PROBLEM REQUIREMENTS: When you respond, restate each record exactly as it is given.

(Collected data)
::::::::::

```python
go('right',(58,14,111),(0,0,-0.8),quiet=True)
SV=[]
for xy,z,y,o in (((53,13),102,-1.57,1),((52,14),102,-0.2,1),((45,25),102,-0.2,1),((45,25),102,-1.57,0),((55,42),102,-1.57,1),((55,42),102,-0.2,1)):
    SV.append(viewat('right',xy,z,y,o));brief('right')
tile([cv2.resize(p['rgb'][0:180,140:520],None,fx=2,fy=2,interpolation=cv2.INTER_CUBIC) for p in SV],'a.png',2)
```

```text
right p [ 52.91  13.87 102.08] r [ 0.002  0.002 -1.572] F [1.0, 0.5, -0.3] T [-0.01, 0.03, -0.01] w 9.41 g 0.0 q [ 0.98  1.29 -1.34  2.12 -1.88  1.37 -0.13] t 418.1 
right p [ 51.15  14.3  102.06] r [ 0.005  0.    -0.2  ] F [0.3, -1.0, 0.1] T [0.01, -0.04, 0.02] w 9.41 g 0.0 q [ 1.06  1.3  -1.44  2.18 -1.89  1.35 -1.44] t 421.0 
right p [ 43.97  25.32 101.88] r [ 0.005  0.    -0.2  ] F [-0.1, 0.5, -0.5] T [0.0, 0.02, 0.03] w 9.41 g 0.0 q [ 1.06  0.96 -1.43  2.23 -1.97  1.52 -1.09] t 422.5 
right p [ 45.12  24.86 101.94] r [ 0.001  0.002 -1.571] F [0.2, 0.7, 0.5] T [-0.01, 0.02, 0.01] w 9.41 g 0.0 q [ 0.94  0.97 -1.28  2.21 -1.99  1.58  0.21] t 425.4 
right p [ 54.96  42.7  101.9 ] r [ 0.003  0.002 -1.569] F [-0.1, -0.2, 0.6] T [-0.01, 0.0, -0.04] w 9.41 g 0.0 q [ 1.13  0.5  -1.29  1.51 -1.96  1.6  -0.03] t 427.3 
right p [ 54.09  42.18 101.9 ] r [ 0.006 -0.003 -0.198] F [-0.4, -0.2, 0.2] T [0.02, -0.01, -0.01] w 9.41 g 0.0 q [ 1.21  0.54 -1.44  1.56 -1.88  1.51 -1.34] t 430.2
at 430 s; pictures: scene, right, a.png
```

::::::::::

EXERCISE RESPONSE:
```python
go('right',(58,14,111),(0,0,-0.8),quiet=True)
SV=[]
for xy,z,y,o in (((53,13),102,-1.57,1),((52,14),102,-0.2,1),((45,25),102,-0.2,1),((45,25),102,-1.57,0),((55,42),102,-1.57,1),((55,42),102,-0.2,1)):
    SV.append(viewat('right',xy,z,y,o));brief('right')
tile([cv2.resize(p['rgb'][0:180,140:520],None,fx=2,fy=2,interpolation=cv2.INTER_CUBIC) for p in SV],'a.png',2)
```

```text
right p [ 52.91  13.87 102.08] r [ 0.002  0.002 -1.572] F [1.0, 0.5, -0.3] T [-0.01, 0.03, -0.01] w 9.41 g 0.0 q [ 0.98  1.29 -1.34  2.12 -1.88  1.37 -0.13] t 418.1 
right p [ 51.15  14.3  102.06] r [ 0.005  0.    -0.2  ] F [0.3, -1.0, 0.1] T [0.01, -0.04, 0.02] w 9.41 g 0.0 q [ 1.06  1.3  -1.44  2.18 -1.89  1.35 -1.44] t 421.0 
right p [ 43.97  25.32 101.88] r [ 0.005  0.    -0.2  ] F [-0.1, 0.5, -0.5] T [0.0, 0.02, 0.03] w 9.41 g 0.0 q [ 1.06  0.96 -1.43  2.23 -1.97  1.52 -1.09] t 422.5 
right p [ 45.12  24.86 101.94] r [ 0.001  0.002 -1.571] F [0.2, 0.7, 0.5] T [-0.01, 0.02, 0.01] w 9.41 g 0.0 q [ 0.94  0.97 -1.28  2.21 -1.99  1.58  0.21] t 425.4 
right p [ 54.96  42.7  101.9 ] r [ 0.003  0.002 -1.569] F [-0.1, -0.2, 0.6] T [-0.01, 0.0, -0.04] w 9.41 g 0.0 q [ 1.13  0.5  -1.29  1.51 -1.96  1.6  -0.03] t 427.3 
right p [ 54.09  42.18 101.9 ] r [ 0.006 -0.003 -0.198] F [-0.4, -0.2, 0.2] T [0.02, -0.01, -0.01] w 9.41 g 0.0 q [ 1.21  0.54 -1.44  1.56 -1.88  1.51 -1.34] t 430.2
at 430 s; pictures: scene, right, a.png
```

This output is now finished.